[Swan] a discipline for declarations in C
D. Hugh Redelmeier
hugh at mimosa.com
Wed Sep 25 19:30:05 EEST 2013
In the C code, names should have the smallest scope reasonable. This
makes the code more understandable for humans and compilers.
- define variables local to a function in the smallest block that makes sense
- make each function and non-local variable file-static if possible (i.e.
if it is only used within one source file)
- each shared function and variable should be declared in a header
exactly once (with the storage class "extern").
- each shared function and variable should be defined exactly once, in a
.c file (without the storage class "extern").
- Of course there should be a simple relationship between the header
that declares the name and the .c file that defines it. If possible
the basenames of the two files should be identical.

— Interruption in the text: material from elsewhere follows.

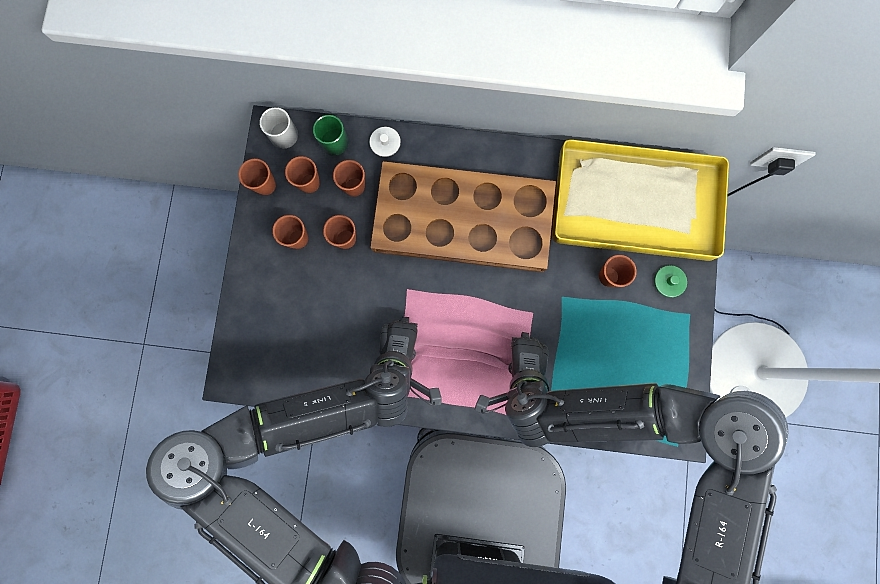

- the .c file defining the shared function or variable should #include
the header file declaring it. This way the compiler can check that
the declaration and definition match.
- All function and variable declarations in a header file should
explicitly include the keyword "extern". This makes it clear that
they are intended as declarations, not definitions.
- The storage class keyword "extern" should almost never appear in a
.c file. This makes it clear that these are definitions, not just
declarations.
This convention was followed when I maintained Pluto. There has been
some bitrot that needs to be fixed. In fact a lot of the
modularization has decayed.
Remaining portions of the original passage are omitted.